Quatre de ses anciens collègues à la commission exécutive, MM. Garnier-Pagès, Duclerc, Barthélemy Saint-Hilaire et Pagnerre, poussés par un médiocre esprit de rancune, et aussi, assure-t-on, par les excitations de la droite[1], avaient répandu un récit des journées de juin plein d’allégations inexactes et dans lequel ils cherchaient à établir que le général avait trahi la commission exécutive, ourdi contre elle un complot parlementaire et favorisé l’insurrection dans un dessein odieux.

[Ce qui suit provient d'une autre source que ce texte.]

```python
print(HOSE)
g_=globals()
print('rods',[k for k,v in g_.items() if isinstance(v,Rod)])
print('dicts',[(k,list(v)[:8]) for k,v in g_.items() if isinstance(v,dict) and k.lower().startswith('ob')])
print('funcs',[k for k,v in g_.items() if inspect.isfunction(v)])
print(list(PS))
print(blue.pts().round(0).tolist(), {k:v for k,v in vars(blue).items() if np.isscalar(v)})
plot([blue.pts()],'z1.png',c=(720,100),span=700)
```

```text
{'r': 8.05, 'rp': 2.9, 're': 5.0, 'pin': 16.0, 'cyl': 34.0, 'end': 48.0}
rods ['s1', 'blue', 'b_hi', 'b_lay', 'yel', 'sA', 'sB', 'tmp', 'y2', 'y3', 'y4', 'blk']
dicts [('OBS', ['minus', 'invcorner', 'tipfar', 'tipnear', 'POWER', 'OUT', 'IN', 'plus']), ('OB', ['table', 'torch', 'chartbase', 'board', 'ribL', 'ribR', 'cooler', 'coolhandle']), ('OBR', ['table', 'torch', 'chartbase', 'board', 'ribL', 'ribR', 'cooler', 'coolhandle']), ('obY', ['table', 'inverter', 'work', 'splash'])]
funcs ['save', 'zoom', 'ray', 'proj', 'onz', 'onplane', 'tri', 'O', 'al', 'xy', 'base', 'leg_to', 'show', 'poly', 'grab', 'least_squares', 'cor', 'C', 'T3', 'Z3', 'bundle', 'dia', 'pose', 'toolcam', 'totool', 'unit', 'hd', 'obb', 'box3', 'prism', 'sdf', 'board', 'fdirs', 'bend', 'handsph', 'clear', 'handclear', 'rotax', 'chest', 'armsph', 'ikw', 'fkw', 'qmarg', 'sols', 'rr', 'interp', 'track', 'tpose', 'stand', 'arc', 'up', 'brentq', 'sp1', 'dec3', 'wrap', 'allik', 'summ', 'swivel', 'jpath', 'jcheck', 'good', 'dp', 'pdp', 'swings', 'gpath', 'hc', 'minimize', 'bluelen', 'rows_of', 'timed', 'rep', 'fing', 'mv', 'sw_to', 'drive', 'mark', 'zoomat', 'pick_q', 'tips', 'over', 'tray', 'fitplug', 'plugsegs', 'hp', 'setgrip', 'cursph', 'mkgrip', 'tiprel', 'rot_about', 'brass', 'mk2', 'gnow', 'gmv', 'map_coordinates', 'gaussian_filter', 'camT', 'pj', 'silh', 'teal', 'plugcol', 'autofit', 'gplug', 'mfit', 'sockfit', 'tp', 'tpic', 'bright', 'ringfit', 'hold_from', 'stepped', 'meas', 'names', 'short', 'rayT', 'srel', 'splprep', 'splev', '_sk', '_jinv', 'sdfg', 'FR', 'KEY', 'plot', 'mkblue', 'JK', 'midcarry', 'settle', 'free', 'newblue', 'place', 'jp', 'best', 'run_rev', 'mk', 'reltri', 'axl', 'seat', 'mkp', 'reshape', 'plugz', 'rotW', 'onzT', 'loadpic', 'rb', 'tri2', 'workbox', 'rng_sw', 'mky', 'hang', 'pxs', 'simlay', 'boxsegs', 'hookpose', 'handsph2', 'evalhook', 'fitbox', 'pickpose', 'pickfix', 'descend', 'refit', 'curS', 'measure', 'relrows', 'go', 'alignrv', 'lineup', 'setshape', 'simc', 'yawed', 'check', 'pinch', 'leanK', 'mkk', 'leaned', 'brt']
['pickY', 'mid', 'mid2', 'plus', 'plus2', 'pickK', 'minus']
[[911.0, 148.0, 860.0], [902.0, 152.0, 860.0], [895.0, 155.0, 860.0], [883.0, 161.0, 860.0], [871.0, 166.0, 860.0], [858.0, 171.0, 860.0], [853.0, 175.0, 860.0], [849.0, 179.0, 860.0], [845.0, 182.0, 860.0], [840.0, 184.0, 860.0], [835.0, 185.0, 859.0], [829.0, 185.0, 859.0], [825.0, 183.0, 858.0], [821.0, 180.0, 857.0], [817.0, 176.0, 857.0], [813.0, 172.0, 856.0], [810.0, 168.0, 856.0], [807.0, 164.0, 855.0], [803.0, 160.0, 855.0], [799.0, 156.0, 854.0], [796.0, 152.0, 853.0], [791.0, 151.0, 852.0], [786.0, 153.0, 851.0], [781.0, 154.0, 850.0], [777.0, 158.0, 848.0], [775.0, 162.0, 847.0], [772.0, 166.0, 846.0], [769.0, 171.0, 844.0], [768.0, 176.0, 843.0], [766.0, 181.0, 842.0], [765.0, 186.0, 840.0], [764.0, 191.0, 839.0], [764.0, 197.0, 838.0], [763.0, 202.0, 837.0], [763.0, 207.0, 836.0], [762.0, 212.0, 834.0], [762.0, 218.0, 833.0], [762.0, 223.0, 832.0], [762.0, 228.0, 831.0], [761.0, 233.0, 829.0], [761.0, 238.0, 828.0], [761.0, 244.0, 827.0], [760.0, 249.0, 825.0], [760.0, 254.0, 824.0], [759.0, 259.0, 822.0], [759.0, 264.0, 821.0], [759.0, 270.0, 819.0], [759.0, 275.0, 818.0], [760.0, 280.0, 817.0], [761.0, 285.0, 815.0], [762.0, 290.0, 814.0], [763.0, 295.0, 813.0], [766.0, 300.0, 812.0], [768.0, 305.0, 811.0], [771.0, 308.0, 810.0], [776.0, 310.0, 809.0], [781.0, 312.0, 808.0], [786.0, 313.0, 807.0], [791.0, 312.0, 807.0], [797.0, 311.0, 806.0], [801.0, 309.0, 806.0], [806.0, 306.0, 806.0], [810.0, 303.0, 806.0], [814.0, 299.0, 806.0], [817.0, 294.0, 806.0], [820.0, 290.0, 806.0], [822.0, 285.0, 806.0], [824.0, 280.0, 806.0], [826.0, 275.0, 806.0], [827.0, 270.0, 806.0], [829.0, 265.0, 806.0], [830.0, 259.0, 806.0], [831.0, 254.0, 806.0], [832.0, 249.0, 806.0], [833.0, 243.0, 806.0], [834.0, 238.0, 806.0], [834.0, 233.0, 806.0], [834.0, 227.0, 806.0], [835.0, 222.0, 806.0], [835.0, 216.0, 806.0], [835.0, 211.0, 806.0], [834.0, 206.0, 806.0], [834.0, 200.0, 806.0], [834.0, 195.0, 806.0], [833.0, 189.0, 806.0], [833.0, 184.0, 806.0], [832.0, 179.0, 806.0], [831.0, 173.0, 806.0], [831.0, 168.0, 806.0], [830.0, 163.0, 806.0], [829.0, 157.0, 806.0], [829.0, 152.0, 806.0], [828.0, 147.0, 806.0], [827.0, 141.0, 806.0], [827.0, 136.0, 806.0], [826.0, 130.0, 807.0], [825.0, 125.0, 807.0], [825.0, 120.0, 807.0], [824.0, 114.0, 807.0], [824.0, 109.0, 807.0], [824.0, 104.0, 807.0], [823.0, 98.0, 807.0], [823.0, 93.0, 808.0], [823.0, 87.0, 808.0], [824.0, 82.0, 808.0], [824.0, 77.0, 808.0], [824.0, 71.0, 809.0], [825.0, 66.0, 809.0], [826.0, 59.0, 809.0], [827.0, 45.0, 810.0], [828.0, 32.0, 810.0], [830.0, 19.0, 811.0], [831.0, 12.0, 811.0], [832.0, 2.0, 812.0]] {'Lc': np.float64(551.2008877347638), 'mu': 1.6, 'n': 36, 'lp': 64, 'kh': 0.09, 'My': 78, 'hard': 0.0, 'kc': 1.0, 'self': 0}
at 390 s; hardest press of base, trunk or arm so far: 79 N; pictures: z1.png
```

Le chef du pouvoir exécutif ressentit jusqu’au plus profond de son âme l’iniquité d’une imputation pareille. Comme il n’avait plus affaire à des calomniateurs vulgaires, mais à un homme tel que M. Garnier-Pagès, dont la réputation de loyauté était incontestée ; comme on attaquait l’acte essentiel qui, bien ou mal compris et jugé, devait laisser sur sa vie un sceau suprême, il provoqua un débat public et voulut que l’Assemblée prononçât entre lui et ses adversaires. Le 25 novembre, après que M. Barthélemy Saint-Hilaire eut fait devant l’Assemblée la lecture du long récit en forme d’accusation sous lequel on croyait accabler le général Cavaignac, il monta à la tribune. Jamais on ne l’avait vu plus ému ; mais son émotion, dominée par la fierté, loin de trahir l’expression de sa pensée, lui donna une puissance extraordinaire. Il occupa la tribune pendant quatre heures sans lasser un moment l’attention de l’Assemblée, dont il reconquérait, à mesure qu’il parlait, toutes les sympathies. Passant de l’émotion à l’ironie, de l’ironie à une précision mathématique, toujours vrai, simple, fier, toujours convaincant, le général Cavaignac écrasa ses enne-

  1. On cite, entre autres, MM. Thiers et de Maleville comme ayant poussé à cette attaque. On s’était flatté d’y entraîner M. de Lamartine, mais la noblesse de son esprit déjoua cette perfidie.